Results The epithelium and stroma of rrcHSIL is infiltrated with a great amount of CD3+ T cells with only a limited subset expressing Tbet, high numbers of regulatory T cells and increased numbers of CD163+ myeloid cells. CD3+Tbet+/CD3+Tbet- ratios between primary and rrcHSIL are lower in rrcHSIL, indicating a lack of Th1 response. Additionally, there is a higher expression of CD14+HLADR- myeloid-derived suppressor cells (MDSCs) in non-responders to imiquimod in rrcHSIL compared to complete responders and primary cHSIL. In rrcHSIL with complete responses to imiquimod the immune microenvironment is comparable to primary cHSIL.

Conclusion The immune microenvironment of rrcHSIL is characterized by immunotolerance via Th2 immune infiltrates, which could explain the lower effectiveness of imiquimod in rrcHSIL.

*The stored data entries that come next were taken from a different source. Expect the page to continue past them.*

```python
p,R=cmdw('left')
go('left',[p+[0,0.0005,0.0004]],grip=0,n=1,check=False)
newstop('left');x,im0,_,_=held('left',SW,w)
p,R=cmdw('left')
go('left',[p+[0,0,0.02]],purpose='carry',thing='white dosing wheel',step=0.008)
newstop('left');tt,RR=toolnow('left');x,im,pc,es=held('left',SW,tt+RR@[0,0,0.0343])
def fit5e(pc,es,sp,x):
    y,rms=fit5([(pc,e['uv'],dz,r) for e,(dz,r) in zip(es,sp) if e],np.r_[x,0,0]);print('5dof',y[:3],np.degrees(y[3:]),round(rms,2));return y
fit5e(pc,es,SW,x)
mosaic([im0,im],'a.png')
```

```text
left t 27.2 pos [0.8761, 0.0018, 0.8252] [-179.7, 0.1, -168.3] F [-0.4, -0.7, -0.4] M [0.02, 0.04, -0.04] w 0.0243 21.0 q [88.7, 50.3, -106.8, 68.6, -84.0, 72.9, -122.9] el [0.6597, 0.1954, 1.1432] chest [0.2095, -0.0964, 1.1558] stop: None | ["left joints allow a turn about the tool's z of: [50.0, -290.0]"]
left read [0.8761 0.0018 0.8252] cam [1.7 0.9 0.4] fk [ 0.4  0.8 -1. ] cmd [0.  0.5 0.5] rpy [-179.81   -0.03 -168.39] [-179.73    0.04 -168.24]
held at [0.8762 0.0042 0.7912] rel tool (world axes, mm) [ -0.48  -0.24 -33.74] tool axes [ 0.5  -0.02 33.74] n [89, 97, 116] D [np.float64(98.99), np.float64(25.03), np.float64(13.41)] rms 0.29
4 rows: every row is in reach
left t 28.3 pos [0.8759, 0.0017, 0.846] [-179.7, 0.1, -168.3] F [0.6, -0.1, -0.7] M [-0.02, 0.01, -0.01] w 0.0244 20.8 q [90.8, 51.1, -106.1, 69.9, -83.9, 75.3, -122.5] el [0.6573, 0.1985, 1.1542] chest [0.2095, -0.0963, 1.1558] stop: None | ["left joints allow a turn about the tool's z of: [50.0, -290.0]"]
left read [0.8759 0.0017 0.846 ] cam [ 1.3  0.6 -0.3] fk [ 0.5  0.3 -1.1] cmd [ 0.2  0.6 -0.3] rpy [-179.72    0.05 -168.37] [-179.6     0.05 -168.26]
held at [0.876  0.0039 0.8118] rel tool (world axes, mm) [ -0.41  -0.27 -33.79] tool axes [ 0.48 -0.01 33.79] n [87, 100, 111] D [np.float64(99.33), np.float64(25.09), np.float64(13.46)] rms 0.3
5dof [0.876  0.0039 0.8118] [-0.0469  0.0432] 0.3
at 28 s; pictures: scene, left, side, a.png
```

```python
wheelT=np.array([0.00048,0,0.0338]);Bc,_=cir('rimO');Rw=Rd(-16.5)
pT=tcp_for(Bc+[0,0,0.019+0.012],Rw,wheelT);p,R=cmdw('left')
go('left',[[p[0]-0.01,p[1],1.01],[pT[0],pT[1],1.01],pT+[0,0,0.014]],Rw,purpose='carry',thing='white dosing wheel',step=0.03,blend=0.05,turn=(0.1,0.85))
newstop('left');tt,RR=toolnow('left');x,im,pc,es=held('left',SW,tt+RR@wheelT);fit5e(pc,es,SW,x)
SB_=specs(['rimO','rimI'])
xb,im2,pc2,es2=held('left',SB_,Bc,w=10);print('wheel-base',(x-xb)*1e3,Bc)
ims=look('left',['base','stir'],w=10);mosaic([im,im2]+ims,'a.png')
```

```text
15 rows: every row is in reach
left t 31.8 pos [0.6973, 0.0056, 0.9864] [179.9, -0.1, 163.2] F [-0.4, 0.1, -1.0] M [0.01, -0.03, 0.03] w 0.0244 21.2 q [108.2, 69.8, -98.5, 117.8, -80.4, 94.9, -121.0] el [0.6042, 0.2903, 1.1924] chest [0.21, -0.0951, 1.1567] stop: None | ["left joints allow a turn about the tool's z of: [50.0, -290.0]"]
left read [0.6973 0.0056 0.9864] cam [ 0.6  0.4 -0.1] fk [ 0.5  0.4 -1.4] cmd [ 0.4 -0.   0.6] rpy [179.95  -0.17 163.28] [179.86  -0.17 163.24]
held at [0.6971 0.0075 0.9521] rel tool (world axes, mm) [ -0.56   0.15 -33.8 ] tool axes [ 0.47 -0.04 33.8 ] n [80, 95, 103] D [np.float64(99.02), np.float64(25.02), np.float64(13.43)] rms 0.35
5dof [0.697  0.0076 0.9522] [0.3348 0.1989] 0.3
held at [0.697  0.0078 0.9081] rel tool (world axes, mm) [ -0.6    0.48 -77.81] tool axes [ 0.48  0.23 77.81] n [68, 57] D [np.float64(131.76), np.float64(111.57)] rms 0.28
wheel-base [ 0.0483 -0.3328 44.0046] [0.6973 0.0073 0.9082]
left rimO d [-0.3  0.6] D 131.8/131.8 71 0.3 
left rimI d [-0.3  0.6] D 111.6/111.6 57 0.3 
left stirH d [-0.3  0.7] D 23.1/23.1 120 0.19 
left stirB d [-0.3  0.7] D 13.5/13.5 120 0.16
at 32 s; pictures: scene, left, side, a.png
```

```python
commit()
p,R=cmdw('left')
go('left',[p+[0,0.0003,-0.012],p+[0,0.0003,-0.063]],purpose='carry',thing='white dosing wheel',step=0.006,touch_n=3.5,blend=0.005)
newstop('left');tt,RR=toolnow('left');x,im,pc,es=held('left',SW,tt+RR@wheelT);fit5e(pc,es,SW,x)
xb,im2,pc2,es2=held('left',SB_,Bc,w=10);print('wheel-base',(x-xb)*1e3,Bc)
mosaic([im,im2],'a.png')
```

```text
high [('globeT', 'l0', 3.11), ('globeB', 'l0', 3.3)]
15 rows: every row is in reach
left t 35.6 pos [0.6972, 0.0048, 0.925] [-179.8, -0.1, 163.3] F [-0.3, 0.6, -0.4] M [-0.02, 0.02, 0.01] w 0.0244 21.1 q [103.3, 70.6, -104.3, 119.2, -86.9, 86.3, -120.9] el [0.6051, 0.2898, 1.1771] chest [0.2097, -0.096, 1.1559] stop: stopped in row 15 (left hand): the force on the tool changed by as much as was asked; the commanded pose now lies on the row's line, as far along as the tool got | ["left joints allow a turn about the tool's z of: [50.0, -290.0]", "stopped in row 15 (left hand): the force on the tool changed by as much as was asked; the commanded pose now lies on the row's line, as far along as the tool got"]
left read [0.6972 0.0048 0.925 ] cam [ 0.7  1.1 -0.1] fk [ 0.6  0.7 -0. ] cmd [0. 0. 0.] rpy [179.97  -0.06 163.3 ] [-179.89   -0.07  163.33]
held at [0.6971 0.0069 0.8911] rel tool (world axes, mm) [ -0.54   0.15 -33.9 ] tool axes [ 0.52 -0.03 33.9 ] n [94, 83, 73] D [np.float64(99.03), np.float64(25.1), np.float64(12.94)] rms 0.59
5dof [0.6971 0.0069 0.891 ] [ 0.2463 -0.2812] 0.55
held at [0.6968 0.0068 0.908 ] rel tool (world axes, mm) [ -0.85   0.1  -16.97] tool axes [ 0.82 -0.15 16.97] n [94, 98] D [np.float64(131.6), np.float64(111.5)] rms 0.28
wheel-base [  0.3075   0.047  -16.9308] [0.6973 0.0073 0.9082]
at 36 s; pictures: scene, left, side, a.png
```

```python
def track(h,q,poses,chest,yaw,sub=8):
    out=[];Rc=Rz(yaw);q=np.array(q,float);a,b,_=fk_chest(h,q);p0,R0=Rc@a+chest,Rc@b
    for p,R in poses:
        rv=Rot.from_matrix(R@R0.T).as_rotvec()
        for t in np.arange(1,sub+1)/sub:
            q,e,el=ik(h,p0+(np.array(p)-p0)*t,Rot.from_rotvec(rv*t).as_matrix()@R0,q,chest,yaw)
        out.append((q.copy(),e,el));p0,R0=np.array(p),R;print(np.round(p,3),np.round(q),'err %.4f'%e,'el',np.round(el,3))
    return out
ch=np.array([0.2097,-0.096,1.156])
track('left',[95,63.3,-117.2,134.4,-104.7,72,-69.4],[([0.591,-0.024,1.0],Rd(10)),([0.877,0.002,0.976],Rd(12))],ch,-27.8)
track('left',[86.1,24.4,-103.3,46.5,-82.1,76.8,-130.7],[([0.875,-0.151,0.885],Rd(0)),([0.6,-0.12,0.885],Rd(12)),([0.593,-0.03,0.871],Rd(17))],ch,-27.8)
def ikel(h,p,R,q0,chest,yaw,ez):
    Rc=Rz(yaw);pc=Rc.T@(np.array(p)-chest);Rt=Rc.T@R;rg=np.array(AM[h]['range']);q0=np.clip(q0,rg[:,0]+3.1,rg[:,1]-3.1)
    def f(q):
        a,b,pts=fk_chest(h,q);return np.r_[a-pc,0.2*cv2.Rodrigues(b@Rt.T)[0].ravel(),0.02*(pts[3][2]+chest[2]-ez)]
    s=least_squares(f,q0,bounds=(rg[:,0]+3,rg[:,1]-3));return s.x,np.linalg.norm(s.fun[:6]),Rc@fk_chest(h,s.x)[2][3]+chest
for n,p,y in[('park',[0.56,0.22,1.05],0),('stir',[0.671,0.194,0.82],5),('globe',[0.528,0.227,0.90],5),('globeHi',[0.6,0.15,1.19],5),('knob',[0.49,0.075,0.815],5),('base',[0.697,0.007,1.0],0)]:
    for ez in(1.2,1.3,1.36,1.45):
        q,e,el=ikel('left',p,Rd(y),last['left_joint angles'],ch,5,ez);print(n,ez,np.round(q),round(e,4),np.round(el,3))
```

Higher expression of MDSCs suggest a potential immunosuppressive environment in non-responders. Some rrcHSIL lesions do display immune infiltrates which may foster therapy responses to imiquimod application. This is crucial information for understanding the immune landscape in relation to therapy response and explore biomarkers to predict imiquimod efficacy.